On April 15, 1965, the Beatles played the first concert of their first American tour at Shea Stadium at Flushing Meadows in Queens, New York. More than 55,000 fans turned out for the event that was also the first-ever major open-air rock concert. The venue would go on to host other major “stadium” rock concerts, like the 1982 back-to-back concerts by The Who and The Clash.
Shea Stadium also drew New Yorkers wounded in body and soul together on September 13, 2001, in a moving pre-game tribute to the victims of 9/11 less than two weeks after the Twin Towers fell. That game, which saw Mike Piazza capture the Mets’ win over Atlanta with a decisive, eighth-inning home run, marked the first time Major League Baseball returned to the city after the attacks.
This home of the New York Mets from 1964 to 2008 was also the site of legendary sports events that included the near-perfect game pitched by Tom Seaver in 1969; the Bud Harrelson-Pete Rose fisticuffs in the fifth inning of the third game in the 1973 National League Championships; the Jets’ 1968 defeat of the Raiders that propelled the New York team to the Super Bowl; and, of course, the Mets’ home-town advantage World Series wins in 1969 and 1986.
There is much more lore outlined in excellent books like Shea Stadium Remembered: The Mets, the Jets, and Beatlemania, written by Matthew Silverman and published in 2019 by Lyons Press. There is even more to be found in the hearts and memories of Mets fans everywhere.
Opening and Early Years
Shea Stadium opened on April 17, 1964. It was years in the making, and it grew up with the Mets. It’s beyond dispute that it remains an icon of baseball history, of the local history of New York, and of New Yorkers themselves. Not always beloved by everyone—there were critics who called it “a dump” and connoisseurs who called it “a concrete doughnut”—it nevertheless grew on people over time.

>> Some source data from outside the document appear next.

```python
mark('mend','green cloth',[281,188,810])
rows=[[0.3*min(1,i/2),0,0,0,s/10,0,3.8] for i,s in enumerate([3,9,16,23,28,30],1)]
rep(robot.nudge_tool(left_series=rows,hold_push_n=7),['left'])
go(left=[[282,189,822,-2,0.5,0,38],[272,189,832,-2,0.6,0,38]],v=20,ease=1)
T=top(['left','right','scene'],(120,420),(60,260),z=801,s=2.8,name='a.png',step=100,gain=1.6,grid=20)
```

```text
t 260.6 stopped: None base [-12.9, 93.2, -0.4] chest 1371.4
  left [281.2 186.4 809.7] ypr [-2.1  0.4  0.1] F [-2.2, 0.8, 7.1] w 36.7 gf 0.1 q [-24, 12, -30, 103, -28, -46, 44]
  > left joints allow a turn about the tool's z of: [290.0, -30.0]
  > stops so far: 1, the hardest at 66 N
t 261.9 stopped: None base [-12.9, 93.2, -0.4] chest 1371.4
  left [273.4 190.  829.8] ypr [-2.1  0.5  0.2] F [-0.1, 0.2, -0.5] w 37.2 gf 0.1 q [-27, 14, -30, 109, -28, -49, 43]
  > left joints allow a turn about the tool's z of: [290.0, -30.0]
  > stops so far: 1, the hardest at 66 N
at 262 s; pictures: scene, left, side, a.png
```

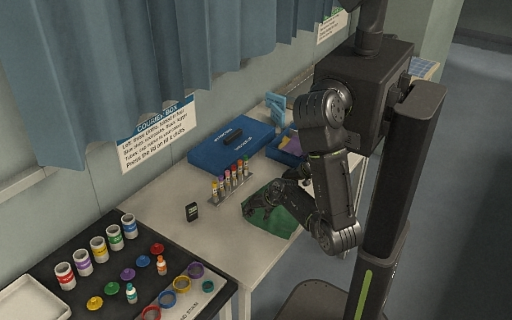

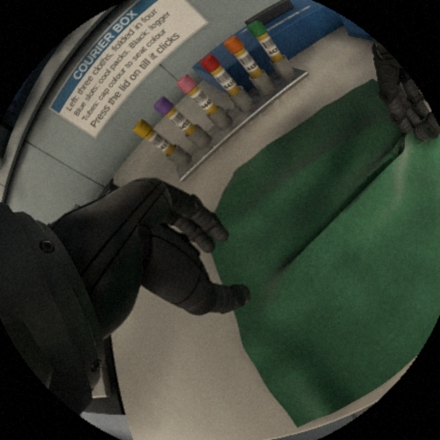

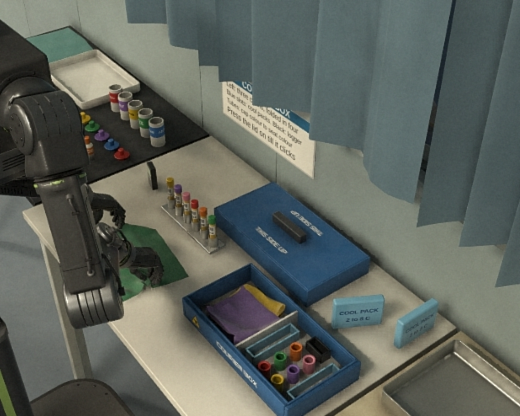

In 1957, both the Dodgers and the Giants announced that they’d be moving west, to Los Angeles and San Francisco, respectively. This left New York without a National League team, so in stepped lawyer and power-broker William A. Shea, who became the prime mover behind the formation of the Mets.
Shea announced that he’d be forming a new Continental League in 1959, to compensate for the city’s loss of the two popular teams. The idea was to form a new league with a New York Team as a charter member.
Professional baseball’s promised expansion, though, made Shea turn instead to installing the new franchise as a National League team in 1961. The name “Mets” was short and easy to say, and a natural, given its history as the name of the 19th century New York Metropolitans. For the first two years of their existence, the Mets played at the Polo Ground. This was before the founding of Shea Stadium, which opened in time for the 1964 season.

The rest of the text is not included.